Estaba ahogándose. Su coche no volcó ni se estrelló contra una laguna congelada. Son sus sentimientos, o la falta de ellos, abrazándolo con la fuerza más infernal existente; ¿Quién hubiese pensado que el infierno sería helado? Él no. Su infierno personal, o él pensaba, sería todo lo contrario a su Tierra apresando su cuerpo contra la nieve y esperando que lentamente se vislumbrara en la oscuridad de la tormenta.

En realidad, tenía un nombre y un apellido: Alfred F. Jones. Allí estaba él frente a la puerta de su cuarto de hotel esperando fallidamente que le abriera el condenado pórtico y tal vez burlarse o quién sabe qué atrocidad cometerle ―en un sentido un tanto estadounidense―.

 

Las fuerza y su querida fortaleza habían abandonado su cuerpo como si solo se tratase de un sucio antro en las más altas horas de la madrugada. No podía ponerse de pie. Pero quería que parase, quería dejar de oír los insistentes toques que interrumpían la penumbra que resultó ser su pesar y él, oliendo a alcohol de unos cuantos miles de dólares, unidos por una decisión tomada y la bata que cubría su cuerpo.

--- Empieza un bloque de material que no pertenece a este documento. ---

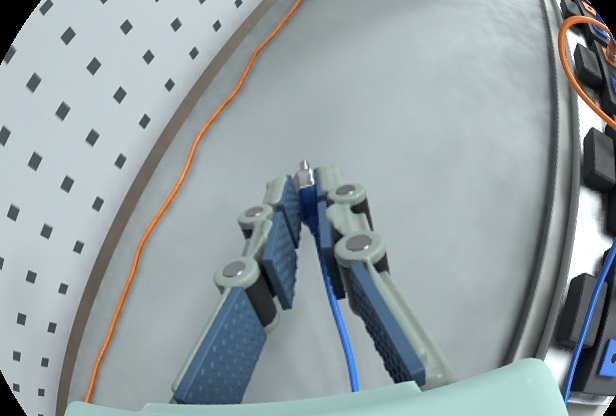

Su Tierra había tomado forma, allí estaba para tomarlo y convertirlo en un copo de nieve más. O, tal vez, por todo lo que había logrado, en un animal del bosque o en una flor bonita.

 

IV

 

Alfred sabía que debía alejarse de ese tipo. Lo tenía más que claro. Lo que sentía no era amor, los años que llevaba viviendo le habían explicado que el amor era algo tonto y no existía si no eras un humano ¿Entonces? Su corazón hervía cuando se acercaba a él y no había forma de ignorarlo, buscaba respuestas. Nunca, pero nunca, había colocado en su figura un semblante tan serio como ese. Nunca había sentido tanta decisión recorriendo cada centímetro de su cuerpo.

Tocó la puerta repetidas veces, anunciando el nombre de Iván. Nunca se abrió. Los minutos, y la frustración, se abrían paso. La vida continuaba. Como tonto, se marchó, diéndose por acabada su búsqueda.

 

V

 

No habría nadie a quien amar luego de esa noche.